Estoy sentada en el sillón escuchando el paso del ciclón en Mauricio y no puedo hacer nada más.
La experiencia de vivir un ciclón tropical por primera vez, y sentirlo en el cuerpo.
La lluvia cae como si alguien estuviera tirando baldes con agua desde arriba, las ramas de los árboles se balancean de un lado al otro, los perros callejeros aullan y mis intestinos bailan por dentro.
Los días de verano tienen ese qué sé yo que necesito de vez en cuando, sino siempre.
Me picó una avispa en la axila y el hermano de mi amiga dice que no tendré fiebre por un año.
El templo a Hánuman, el llamado a la oración de la mezquita, la misa del domingo. Yo sólo respondo al llamado del mar.

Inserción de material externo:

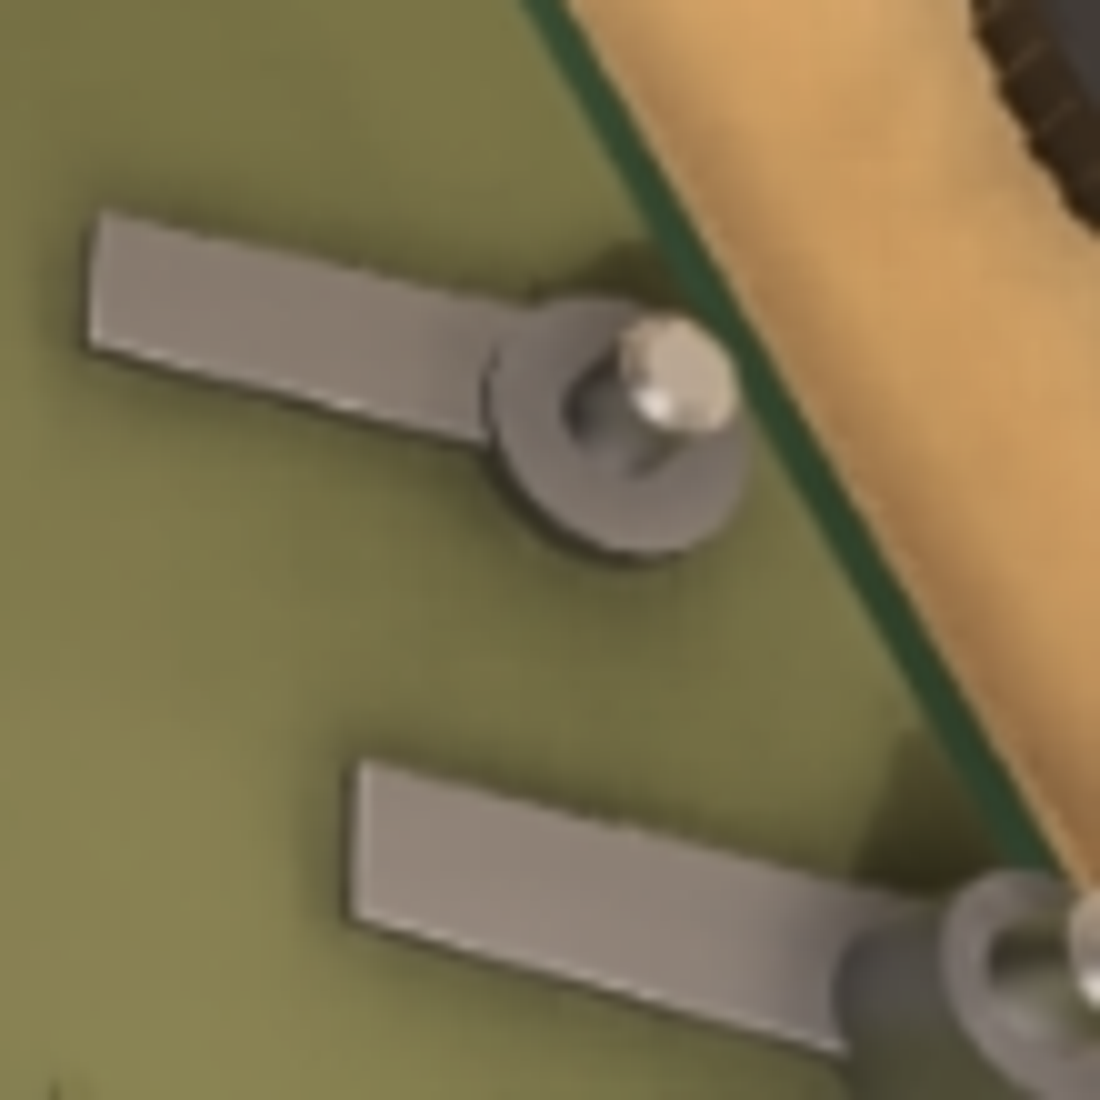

Árboles de mango, de cocos y de litchi. Reggae, rum y calor.
La arquitectura mauricia me recuerda a Latinoamérica: casas de colores, multiplicidad de materiales, habitaciones como bloques de tetris, sillas en la vereda, calles desniveladas.
El mar se lleva las dudas y te trae las respuestas.
Cuatro dedos, un puñado de arroz y curry de pescado, a la boca. La gente de Mauricio se conecta con la comida desde el tacto.
R. se emociona por encontrar una Lophostica, una araña saltarina única en su especie en Mauricio; pero cuando encuentra una cucaracha voladora, el que salta es él.